Prince of Songkla University
- Motto: ประโยชน์ของเพื่อนมนุษย์เป็นกิจที่หนึ่ง (RTGS: Prayot Khong Phuean Manut Pen Kit Thi Nueng, transl. Humanity's Benefit is our Foremost Duty)
- Motto in English: "Our Soul is for the Benefit of Mankind"
- Type: Autonomous public university
- Established: October 22, 1967
- Affiliations: ASAIHL, AUN
- Endowment: THB 4,171,014,200 (2012)
- Chairman: Professor Sanit Aksornkoae
- President: Assistant Professor Niwat Keawpradub, Ph.D.
- Royal conferrer: Chulabhorn Walailak, Princess Srisavangavadhana on behalf of the King
- Students: 34,000 (2007)
- Undergraduates: 29,000 (2007)
- Postgraduates: 5,000 (2007)
- Location: Main campus: 15 Kanjanavanich Road, Hat Yai, Songkhla, Thailand 7°00′39″N 100°29′49″E﻿ / ﻿7.01083°N 100.49694°E
- Symbolic tree: Jacaranda
- Colors: Navy blue
- Website: www.psu.ac.th

= Prince of Songkla University =

University in southern Thailand

The Prince of Songkla University (PSU; มหาวิทยาลัยสงขลานครินทร์; ) is a public university in southern Thailand. Established in 1967, it is the first university in southern Thailand. It was named by King Bhumibol Adulyadej in honor of Prince Mahidol Adulyadej, Prince of Songkla, the King's father.

The university consists of five campuses.
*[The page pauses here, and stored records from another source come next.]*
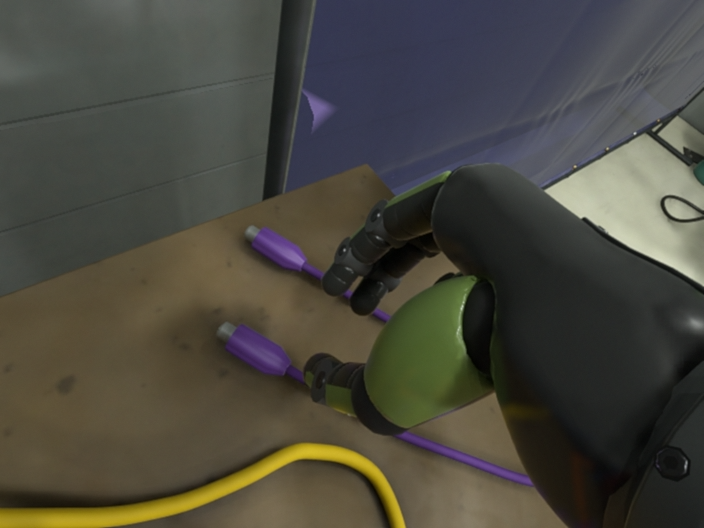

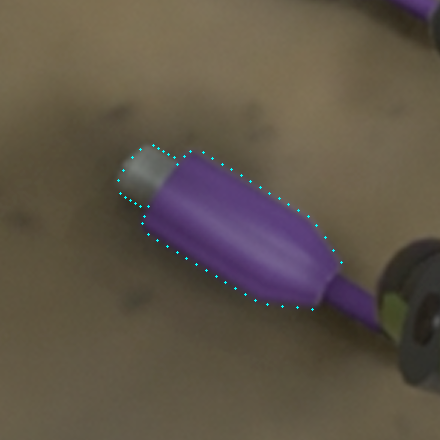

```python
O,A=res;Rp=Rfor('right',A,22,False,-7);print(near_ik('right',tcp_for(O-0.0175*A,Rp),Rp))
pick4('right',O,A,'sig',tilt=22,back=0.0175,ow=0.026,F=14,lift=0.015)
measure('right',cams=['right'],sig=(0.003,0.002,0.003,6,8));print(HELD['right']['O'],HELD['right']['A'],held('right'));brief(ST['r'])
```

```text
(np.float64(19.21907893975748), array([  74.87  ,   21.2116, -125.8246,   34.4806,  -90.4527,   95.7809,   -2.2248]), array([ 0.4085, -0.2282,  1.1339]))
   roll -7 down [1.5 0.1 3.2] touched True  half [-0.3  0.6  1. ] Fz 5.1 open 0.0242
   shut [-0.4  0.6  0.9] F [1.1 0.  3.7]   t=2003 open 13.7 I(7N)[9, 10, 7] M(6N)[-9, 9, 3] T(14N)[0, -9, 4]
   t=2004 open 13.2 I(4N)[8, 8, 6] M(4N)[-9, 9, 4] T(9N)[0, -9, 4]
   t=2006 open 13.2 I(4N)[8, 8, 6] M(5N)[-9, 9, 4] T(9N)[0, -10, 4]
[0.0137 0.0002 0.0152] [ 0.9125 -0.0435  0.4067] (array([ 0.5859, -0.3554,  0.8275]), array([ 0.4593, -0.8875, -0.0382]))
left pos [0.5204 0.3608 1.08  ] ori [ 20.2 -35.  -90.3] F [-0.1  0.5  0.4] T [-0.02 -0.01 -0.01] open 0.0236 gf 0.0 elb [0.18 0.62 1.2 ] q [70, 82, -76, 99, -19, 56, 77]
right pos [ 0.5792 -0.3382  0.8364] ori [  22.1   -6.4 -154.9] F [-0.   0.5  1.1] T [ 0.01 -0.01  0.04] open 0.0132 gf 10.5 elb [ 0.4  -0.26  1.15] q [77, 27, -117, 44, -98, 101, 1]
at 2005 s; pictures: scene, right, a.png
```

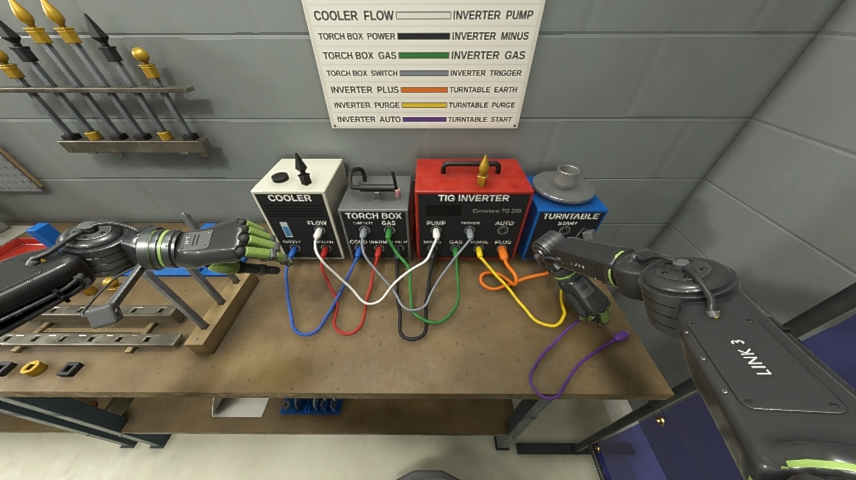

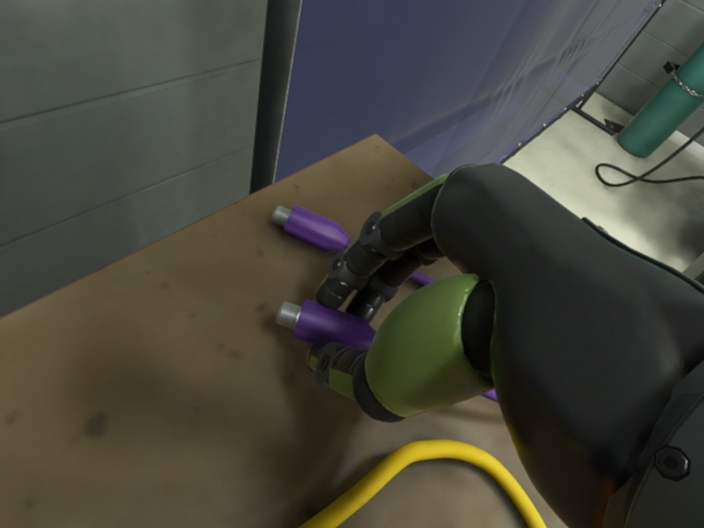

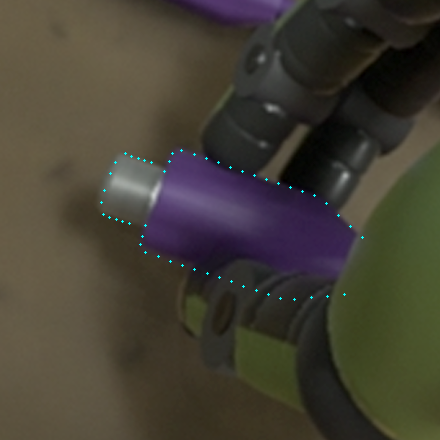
In 1968, the first permanent campus was established in Pattani. The campus in Hat Yai was opened in 1971 and is now the main campus, with more than 50% of the university's students. Other campuses were established in Phuket (1977), Surat Thani (1990) and Trang (1991). As of 2007, the university offers 295 educational programs to its 34,000 students, including 18 international programs and three foreign language programs.

Prince of Songkla University hosts hundreds of international students. The Phuket campus accommodates the most students from European and North American universities. The International Study Program in Phuket (ISPP) is multidisciplinary, offering courses in social sciences, history, intercultural communications, tourism, human resources, and international finance and economics.

==History==
In 1962 the Department of Provincial Administration was assigned by the Thai government, through the Southern Development Committee, to initiate a project to set up a university in southern Thailand in accordance with the Southern Development Plan. In 1965 the cabinet approved, in principle, that the main campus of the university was to be at Ruesamilae, an urban area of Pattani.

Since the Pattani site abuts the sea, very high humidity and sea water vapor would lead to prohibitive maintenance costs for the upkeep of the engineering laboratory equipment and engineering teaching facilities. It was agreed to relocate the Faculty of Engineering to a new site. After a long search, it was decided that the Faculty of Engineering should be located in Hat Yai District, Songkhla Province. Lady Atthakraweesunthorn agreed to donate a plot of land totaling 690 rai (approximately 276 acres) at Tambon Korhong, Hat Yai district, Songkla Province, which was to be used as a new campus of Prince of Songkla University where the Faculty of Engineering would be based.

In 1968 the National Assembly of Thailand passed the Prince of Songkla University Act, which became effective on 13 March of that year. Prince of Songkla University thus proclaimed 13 March as its “Foundation Day”. In 1969, the construction at Hat Yai campus was started. On 5 July 1971 when it was partially completed, about two hundred students and staff members of the Faculty of Engineering were moved to the new campus at Hat Yai.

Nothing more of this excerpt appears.